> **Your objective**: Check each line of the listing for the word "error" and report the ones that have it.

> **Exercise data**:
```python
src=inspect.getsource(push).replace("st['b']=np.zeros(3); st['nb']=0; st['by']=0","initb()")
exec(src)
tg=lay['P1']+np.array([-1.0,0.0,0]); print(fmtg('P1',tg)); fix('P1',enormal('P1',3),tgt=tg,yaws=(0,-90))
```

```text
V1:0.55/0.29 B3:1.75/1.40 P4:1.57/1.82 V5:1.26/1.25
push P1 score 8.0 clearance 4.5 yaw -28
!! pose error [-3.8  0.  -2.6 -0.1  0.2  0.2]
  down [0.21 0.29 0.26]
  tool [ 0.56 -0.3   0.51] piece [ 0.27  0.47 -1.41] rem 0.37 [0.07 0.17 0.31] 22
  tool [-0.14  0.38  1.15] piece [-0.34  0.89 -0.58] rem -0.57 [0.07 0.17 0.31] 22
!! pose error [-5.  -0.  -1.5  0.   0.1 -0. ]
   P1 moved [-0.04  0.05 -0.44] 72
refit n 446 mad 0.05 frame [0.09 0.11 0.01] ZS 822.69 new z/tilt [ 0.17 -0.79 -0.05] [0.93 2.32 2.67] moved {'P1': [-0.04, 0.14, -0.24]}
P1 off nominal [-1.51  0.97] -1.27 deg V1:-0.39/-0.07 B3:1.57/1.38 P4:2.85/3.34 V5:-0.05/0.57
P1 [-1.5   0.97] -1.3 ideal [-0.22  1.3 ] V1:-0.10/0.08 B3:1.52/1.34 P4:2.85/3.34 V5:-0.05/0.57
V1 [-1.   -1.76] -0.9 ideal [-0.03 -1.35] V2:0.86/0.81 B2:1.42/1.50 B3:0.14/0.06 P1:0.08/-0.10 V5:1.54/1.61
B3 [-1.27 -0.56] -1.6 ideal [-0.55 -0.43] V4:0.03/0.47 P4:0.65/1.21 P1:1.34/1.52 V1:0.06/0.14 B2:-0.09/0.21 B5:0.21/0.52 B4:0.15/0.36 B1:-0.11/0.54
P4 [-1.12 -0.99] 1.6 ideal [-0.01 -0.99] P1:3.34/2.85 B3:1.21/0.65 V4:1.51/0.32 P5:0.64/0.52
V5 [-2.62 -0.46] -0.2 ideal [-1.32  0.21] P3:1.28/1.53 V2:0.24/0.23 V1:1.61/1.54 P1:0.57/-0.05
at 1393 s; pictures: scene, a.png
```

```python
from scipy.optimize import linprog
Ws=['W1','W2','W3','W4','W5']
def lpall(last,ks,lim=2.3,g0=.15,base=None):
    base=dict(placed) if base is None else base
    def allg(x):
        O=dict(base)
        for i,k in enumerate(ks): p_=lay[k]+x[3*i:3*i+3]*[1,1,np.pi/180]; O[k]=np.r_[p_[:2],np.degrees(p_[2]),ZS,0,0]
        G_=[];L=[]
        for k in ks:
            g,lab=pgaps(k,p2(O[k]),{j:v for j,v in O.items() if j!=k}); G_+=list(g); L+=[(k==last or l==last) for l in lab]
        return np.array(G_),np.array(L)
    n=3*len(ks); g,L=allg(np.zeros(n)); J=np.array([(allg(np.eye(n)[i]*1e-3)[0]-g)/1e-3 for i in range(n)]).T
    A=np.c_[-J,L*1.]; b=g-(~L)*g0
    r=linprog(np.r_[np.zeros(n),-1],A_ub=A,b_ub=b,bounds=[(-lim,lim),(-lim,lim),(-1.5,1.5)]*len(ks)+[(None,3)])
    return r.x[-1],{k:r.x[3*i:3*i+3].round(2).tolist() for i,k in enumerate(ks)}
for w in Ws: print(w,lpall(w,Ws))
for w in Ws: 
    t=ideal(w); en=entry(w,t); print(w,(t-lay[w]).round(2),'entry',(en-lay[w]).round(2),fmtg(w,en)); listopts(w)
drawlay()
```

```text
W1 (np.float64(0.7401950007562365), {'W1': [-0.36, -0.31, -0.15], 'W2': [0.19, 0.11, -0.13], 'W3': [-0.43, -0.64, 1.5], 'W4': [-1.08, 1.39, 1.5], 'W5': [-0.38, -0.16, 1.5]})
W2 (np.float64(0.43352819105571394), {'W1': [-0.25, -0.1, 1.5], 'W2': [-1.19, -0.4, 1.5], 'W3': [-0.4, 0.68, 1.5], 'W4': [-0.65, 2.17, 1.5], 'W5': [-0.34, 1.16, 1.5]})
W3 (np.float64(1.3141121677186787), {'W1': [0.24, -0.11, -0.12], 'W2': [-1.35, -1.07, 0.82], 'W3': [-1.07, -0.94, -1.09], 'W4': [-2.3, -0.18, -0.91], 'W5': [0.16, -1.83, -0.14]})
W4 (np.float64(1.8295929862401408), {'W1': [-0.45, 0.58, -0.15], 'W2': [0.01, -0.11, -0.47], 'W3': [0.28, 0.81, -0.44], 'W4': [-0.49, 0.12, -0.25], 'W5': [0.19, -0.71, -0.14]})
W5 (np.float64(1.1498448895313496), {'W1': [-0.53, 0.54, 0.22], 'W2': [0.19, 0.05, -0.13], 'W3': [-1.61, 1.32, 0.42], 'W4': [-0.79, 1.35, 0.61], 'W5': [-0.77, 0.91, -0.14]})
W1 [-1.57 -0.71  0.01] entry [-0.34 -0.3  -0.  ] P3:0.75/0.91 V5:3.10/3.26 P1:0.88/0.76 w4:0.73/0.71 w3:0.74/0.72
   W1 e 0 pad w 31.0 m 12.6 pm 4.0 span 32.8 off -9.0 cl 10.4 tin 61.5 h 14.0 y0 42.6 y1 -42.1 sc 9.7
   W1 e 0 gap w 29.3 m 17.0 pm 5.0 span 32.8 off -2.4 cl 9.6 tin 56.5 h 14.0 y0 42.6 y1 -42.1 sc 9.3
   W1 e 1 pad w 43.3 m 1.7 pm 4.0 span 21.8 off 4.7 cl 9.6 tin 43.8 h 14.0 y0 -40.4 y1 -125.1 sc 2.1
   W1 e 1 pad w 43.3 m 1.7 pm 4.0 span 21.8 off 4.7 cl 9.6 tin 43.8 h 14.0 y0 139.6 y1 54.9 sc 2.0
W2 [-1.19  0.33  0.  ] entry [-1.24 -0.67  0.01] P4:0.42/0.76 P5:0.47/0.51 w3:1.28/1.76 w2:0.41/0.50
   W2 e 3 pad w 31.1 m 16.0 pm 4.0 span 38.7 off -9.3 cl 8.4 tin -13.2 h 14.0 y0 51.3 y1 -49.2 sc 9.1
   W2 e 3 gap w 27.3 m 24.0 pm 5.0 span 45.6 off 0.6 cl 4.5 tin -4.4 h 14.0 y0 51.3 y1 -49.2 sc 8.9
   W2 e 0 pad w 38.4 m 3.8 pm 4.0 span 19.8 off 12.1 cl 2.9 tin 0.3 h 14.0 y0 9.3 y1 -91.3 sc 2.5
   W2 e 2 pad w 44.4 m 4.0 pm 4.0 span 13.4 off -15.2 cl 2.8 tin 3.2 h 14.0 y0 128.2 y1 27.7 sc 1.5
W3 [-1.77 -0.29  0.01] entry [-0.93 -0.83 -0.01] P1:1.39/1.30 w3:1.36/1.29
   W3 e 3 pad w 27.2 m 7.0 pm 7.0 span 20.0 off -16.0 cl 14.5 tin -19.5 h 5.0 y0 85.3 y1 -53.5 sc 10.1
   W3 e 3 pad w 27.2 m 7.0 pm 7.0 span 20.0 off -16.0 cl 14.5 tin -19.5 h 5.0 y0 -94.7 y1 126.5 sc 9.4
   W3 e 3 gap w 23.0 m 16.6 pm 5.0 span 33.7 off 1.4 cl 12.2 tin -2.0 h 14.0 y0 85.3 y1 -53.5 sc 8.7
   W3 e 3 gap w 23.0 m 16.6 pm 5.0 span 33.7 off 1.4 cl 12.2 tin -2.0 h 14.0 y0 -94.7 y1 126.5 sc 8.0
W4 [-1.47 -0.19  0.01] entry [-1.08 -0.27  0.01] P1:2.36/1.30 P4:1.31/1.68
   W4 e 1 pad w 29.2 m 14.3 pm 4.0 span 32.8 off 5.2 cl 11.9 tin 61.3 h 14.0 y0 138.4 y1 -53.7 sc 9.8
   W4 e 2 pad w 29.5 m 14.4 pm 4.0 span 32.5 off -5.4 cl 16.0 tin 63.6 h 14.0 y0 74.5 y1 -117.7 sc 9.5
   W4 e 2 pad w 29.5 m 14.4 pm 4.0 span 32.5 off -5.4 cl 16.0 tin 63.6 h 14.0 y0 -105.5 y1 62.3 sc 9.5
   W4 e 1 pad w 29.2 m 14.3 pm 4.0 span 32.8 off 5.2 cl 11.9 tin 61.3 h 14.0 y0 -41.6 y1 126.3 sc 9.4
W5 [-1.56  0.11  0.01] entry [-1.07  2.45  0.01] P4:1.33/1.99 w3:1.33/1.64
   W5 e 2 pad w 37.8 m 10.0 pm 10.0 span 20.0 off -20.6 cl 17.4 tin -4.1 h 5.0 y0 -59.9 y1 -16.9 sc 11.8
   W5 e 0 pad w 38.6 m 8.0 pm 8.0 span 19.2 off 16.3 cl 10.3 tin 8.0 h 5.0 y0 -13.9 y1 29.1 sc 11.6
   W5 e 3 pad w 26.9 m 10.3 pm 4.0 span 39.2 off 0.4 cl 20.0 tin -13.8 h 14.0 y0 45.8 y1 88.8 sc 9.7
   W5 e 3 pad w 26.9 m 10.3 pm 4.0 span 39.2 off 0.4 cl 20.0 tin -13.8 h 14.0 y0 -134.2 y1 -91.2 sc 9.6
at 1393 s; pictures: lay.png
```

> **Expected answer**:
!! pose error [-3.8  0.  -2.6 -0.1  0.2  0.2]
!! pose error [-5.  -0.  -1.5  0.   0.1 -0. ]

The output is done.